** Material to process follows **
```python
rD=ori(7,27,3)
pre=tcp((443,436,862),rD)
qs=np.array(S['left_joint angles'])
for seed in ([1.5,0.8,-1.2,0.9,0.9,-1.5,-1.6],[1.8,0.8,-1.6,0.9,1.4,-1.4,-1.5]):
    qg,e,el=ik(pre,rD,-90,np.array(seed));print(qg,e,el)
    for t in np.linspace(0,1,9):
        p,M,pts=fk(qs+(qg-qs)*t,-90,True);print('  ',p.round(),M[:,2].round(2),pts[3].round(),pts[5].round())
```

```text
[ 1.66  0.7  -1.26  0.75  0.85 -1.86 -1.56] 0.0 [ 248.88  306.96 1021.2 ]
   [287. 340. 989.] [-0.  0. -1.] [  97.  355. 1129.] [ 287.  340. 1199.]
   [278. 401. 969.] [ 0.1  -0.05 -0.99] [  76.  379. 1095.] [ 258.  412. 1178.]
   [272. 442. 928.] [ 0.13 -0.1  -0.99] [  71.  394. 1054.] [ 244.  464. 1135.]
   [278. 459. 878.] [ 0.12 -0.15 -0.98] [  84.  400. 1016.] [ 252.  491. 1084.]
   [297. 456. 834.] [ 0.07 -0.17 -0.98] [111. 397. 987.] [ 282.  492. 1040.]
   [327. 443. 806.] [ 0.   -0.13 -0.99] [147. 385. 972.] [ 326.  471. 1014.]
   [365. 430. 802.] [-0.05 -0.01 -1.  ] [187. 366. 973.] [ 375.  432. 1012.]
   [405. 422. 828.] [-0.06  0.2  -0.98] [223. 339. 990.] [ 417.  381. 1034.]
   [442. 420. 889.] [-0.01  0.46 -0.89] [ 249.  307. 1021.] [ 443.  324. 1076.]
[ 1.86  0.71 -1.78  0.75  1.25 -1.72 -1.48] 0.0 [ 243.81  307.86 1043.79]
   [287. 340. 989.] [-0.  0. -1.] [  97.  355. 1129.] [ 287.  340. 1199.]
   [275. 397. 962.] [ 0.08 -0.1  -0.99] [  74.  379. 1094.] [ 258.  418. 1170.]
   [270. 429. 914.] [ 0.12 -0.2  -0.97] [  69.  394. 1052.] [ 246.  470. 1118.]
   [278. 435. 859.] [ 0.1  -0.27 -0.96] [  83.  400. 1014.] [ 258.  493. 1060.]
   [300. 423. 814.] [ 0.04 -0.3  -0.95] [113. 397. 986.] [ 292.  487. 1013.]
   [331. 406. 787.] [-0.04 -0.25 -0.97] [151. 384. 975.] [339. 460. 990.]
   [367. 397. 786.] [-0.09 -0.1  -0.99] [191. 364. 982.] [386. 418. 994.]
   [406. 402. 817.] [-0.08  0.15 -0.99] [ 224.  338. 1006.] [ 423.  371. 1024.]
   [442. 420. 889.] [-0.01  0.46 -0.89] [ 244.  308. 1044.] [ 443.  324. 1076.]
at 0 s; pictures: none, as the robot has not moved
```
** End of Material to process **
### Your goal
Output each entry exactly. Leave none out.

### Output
```python
rD=ori(7,27,3)
pre=tcp((443,436,862),rD)
qs=np.array(S['left_joint angles'])
for seed in ([1.5,0.8,-1.2,0.9,0.9,-1.5,-1.6],[1.8,0.8,-1.6,0.9,1.4,-1.4,-1.5]):
    qg,e,el=ik(pre,rD,-90,np.array(seed));print(qg,e,el)
    for t in np.linspace(0,1,9):
        p,M,pts=fk(qs+(qg-qs)*t,-90,True);print('  ',p.round(),M[:,2].round(2),pts[3].round(),pts[5].round())
```

```text
[ 1.66  0.7  -1.26  0.75  0.85 -1.86 -1.56] 0.0 [ 248.88  306.96 1021.2 ]
   [287. 340. 989.] [-0.  0. -1.] [  97.  355. 1129.] [ 287.  340. 1199.]
   [278. 401. 969.] [ 0.1  -0.05 -0.99] [  76.  379. 1095.] [ 258.  412. 1178.]
   [272. 442. 928.] [ 0.13 -0.1  -0.99] [  71.  394. 1054.] [ 244.  464. 1135.]
   [278. 459. 878.] [ 0.12 -0.15 -0.98] [  84.  400. 1016.] [ 252.  491. 1084.]
   [297. 456. 834.] [ 0.07 -0.17 -0.98] [111. 397. 987.] [ 282.  492. 1040.]
   [327. 443. 806.] [ 0.   -0.13 -0.99] [147. 385. 972.] [ 326.  471. 1014.]
   [365. 430. 802.] [-0.05 -0.01 -1.  ] [187. 366. 973.] [ 375.  432. 1012.]
   [405. 422. 828.] [-0.06  0.2  -0.98] [223. 339. 990.] [ 417.  381. 1034.]
   [442. 420. 889.] [-0.01  0.46 -0.89] [ 249.  307. 1021.] [ 443.  324. 1076.]
[ 1.86  0.71 -1.78  0.75  1.25 -1.72 -1.48] 0.0 [ 243.81  307.86 1043.79]
   [287. 340. 989.] [-0.  0. -1.] [  97.  355. 1129.] [ 287.  340. 1199.]
   [275. 397. 962.] [ 0.08 -0.1  -0.99] [  74.  379. 1094.] [ 258.  418. 1170.]
   [270. 429. 914.] [ 0.12 -0.2  -0.97] [  69.  394. 1052.] [ 246.  470. 1118.]
   [278. 435. 859.] [ 0.1  -0.27 -0.96] [  83.  400. 1014.] [ 258.  493. 1060.]
   [300. 423. 814.] [ 0.04 -0.3  -0.95] [113. 397. 986.] [ 292.  487. 1013.]
   [331. 406. 787.] [-0.04 -0.25 -0.97] [151. 384. 975.] [339. 460. 990.]
   [367. 397. 786.] [-0.09 -0.1  -0.99] [191. 364. 982.] [386. 418. 994.]
   [406. 402. 817.] [-0.08  0.15 -0.99] [ 224.  338. 1006.] [ 423.  371. 1024.]
   [442. 420. 889.] [-0.01  0.46 -0.89] [ 244.  308. 1044.] [ 443.  324. 1076.]
at 0 s; pictures: none, as the robot has not moved
```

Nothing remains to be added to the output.